Thursday, August 18, 2011

Prickly Pear Margarita

The prickly pear cactus grows throughout the deserts of the southwest United States. Juice and syrup can be produced from its edible, fuchsia-coloured, pear-shaped fruit. And, or course, cocktails can be produced from the juice or syrup.

Recently, my sister-in-law celebrated a special birthday, and at my brother's request, I reproduced a cocktail she had enjoyed during a holiday in Arizona – the Prickly Pear Margarita.

The only hard part about making one is getting hold of prickly pear syrup, but an online search revealed many sources of supply. I placed an order and five days later I had my syrup and testing began.

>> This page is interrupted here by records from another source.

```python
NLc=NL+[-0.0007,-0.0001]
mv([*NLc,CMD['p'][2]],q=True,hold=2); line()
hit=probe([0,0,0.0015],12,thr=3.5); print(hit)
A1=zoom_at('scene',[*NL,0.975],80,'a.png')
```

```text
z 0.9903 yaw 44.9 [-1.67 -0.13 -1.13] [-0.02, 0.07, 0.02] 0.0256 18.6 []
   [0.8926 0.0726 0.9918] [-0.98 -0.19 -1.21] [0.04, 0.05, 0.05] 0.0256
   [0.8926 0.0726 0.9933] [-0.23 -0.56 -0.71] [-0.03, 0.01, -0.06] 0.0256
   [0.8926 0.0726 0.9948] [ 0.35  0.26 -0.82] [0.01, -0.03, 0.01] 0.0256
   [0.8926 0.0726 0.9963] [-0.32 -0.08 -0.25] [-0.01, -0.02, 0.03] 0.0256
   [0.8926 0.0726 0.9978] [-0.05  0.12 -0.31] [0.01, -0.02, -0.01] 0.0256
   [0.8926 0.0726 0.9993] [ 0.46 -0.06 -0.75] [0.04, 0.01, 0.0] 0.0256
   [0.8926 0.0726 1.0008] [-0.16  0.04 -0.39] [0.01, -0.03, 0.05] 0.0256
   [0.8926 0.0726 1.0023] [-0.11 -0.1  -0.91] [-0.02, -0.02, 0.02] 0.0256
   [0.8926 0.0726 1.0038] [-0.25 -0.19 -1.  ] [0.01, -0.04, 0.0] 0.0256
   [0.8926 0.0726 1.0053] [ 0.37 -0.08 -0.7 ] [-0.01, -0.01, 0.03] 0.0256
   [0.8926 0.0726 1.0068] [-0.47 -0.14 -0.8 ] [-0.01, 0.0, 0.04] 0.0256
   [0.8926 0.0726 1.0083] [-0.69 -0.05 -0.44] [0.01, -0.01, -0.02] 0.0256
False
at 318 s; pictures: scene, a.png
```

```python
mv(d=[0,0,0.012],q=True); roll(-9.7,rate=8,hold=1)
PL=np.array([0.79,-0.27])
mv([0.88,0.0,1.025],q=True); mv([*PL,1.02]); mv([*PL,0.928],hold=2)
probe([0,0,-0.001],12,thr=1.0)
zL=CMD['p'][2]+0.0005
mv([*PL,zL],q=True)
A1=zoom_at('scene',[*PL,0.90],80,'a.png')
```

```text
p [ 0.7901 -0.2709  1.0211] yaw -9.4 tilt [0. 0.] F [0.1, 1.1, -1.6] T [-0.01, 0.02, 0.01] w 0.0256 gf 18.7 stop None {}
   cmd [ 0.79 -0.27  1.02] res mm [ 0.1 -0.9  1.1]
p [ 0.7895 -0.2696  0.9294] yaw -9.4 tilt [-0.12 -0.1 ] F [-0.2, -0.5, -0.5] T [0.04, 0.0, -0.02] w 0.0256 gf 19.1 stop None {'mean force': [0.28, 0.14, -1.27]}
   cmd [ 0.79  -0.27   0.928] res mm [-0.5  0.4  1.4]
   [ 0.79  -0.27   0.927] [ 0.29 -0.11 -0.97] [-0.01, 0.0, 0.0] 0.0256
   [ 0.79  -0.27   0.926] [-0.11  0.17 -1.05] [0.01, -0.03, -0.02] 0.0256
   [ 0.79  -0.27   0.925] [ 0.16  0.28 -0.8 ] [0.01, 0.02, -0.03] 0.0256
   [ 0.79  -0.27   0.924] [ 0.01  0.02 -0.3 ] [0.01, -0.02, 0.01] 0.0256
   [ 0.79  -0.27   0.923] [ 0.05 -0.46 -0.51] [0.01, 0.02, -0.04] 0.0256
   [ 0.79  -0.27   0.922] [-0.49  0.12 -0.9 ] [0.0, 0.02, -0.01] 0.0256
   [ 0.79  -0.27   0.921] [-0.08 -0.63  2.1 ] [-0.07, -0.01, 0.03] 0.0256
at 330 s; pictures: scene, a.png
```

Here's the recipe I came up with: to a cocktail shaker half full of ice, add 1½ oz. of tequila, ¾ oz. lime juice, ½ oz. triple sec, and ½ oz. prickly pear syrup. Shake sharply for 30 seconds and pour into a Margarita glass. Allow a few pieces of ice to slip into the glass in order to dilute the drink, as it's quite concentrated otherwise. Or you can blend the ingredients with ½ cup of crushed ice if you like frozen Margaritas.

If you don't happen to have any prickly pear syrup handy, you could experiment with other fruit syrups – blueberry, blackberry, or pomegranate, for example. Or try using a one-inch cube of peach sorbet instead to make a Peach Margarita.

The Prickly Pear Margarita is a good example of how switching up one ingredient in a familiar cocktail recipe can produce new and interesting results. Don't be afraid to experiment: you can always drink your mistakes.